A: You can prove the above relation by using derivatives. i.e., prove that LHS and RHS have the same derivatives. So LHS-RHS=c for some constant c. Now show that c must be zero by setting x=0.
A: Hint: Taking the real part of De Moivre's formula
$$
\cos(3x)+i\sin(3x)=(\cos(x)+i\sin(x))^3
$$
and applying $\cos^2(x)+\sin^2(x)=1$, we have
$$
\begin{align}
\cos(3x)
&=\cos^3(x)-3\sin^2(x)\cos(x)\\
&=4\cos^3(x)-3\cos(x)
\end{align}
$$
Furthermore, the left side is
$$
\cos^3(x)-2\cos(x)\sin^2(x)=3\cos^3(x)-2\cos(x)
$$
A: Start by the left hand side.
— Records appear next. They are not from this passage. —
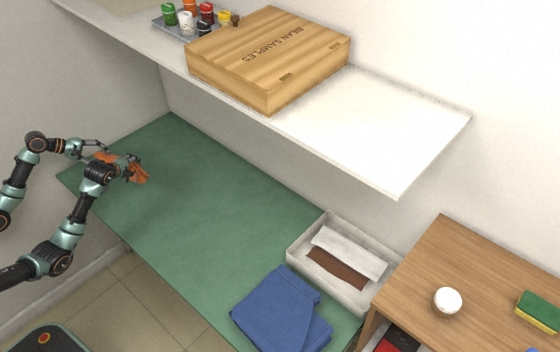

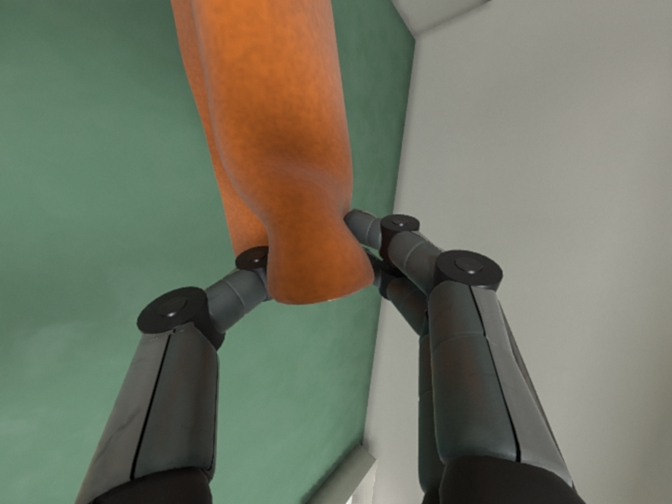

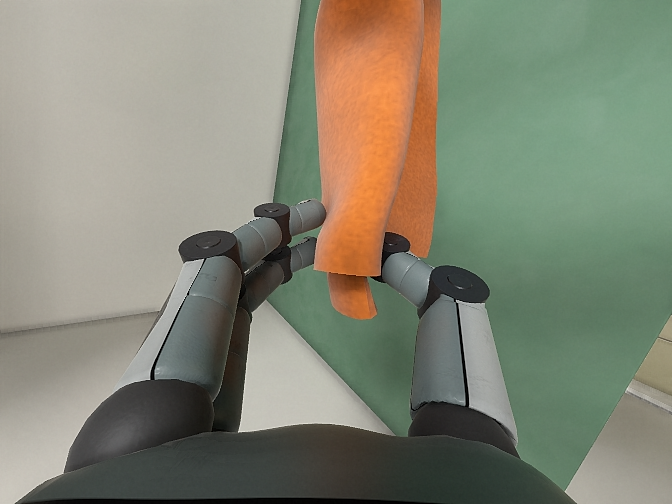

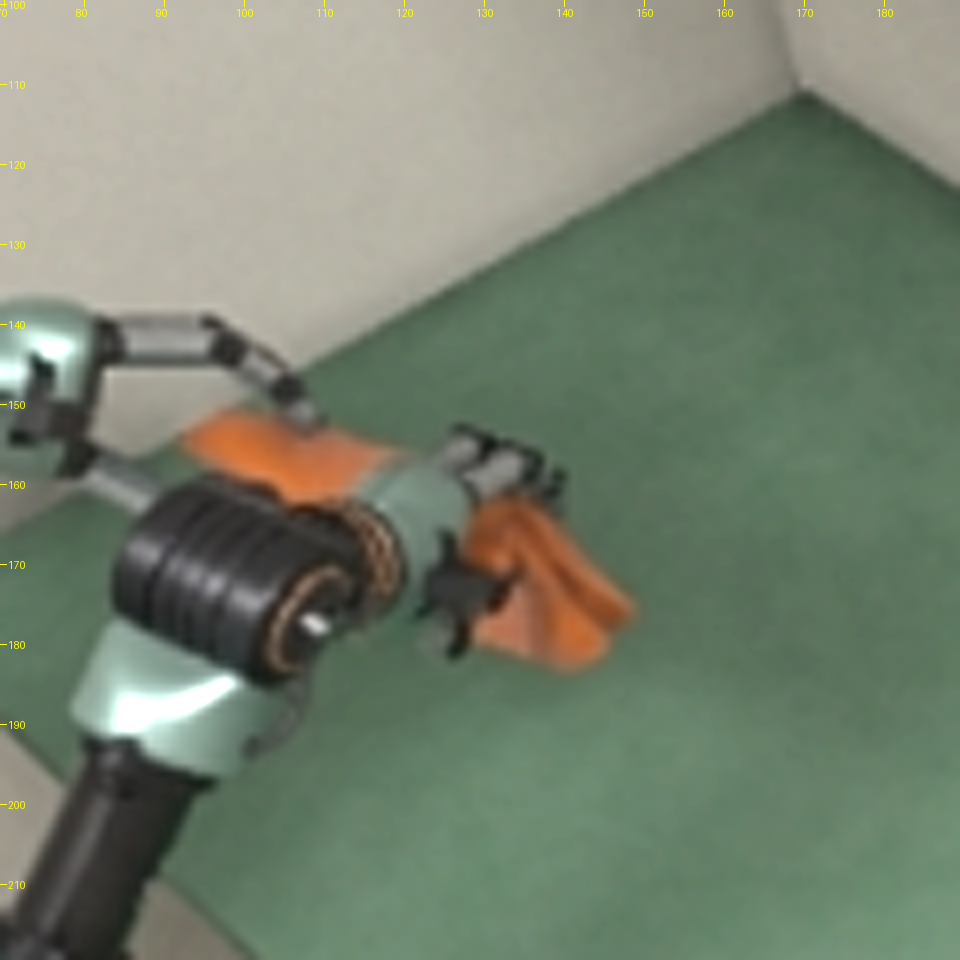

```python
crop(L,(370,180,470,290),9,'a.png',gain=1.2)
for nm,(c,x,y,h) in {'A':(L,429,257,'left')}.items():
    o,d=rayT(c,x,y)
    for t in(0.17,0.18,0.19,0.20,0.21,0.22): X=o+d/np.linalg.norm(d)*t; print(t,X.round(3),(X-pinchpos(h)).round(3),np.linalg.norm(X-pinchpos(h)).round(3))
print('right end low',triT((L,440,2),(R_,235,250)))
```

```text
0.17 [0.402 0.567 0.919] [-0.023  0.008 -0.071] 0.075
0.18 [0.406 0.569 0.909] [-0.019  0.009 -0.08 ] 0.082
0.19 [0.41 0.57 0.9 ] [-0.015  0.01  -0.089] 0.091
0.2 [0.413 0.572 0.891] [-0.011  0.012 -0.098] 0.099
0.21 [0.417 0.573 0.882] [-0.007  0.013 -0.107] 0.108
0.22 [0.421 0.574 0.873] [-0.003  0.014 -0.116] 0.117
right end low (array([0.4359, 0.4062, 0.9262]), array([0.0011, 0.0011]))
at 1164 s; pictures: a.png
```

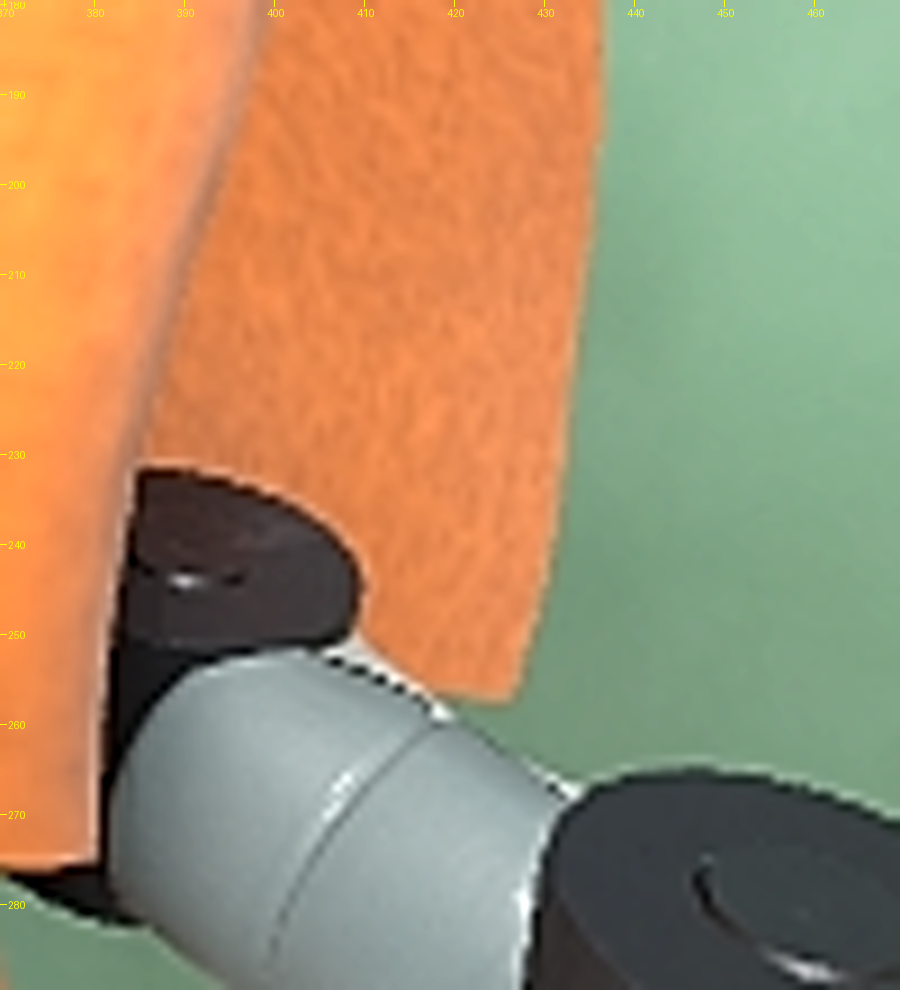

You can calculate it known that:


*

*$\cos (x+2x)=\cos x\cos 2x-\sin x\sin 2x,$

*$\cos 2x=2\cos^2 x -1,$

*$\sin 2x=2\sin x\cos x,$

*$\cos^2 x+\sin^2 x=1.$
$$\frac{1}{4}\left(\cos x+3\cos 3x\right)=\frac{1}{4}\left(\cos x+3\left(4\cos^3 x-3\cos x\right)\right)=3\cos^3 x-2\cos x=\cos^3 x-2\cos x\left(1-\cos^2 x\right)$$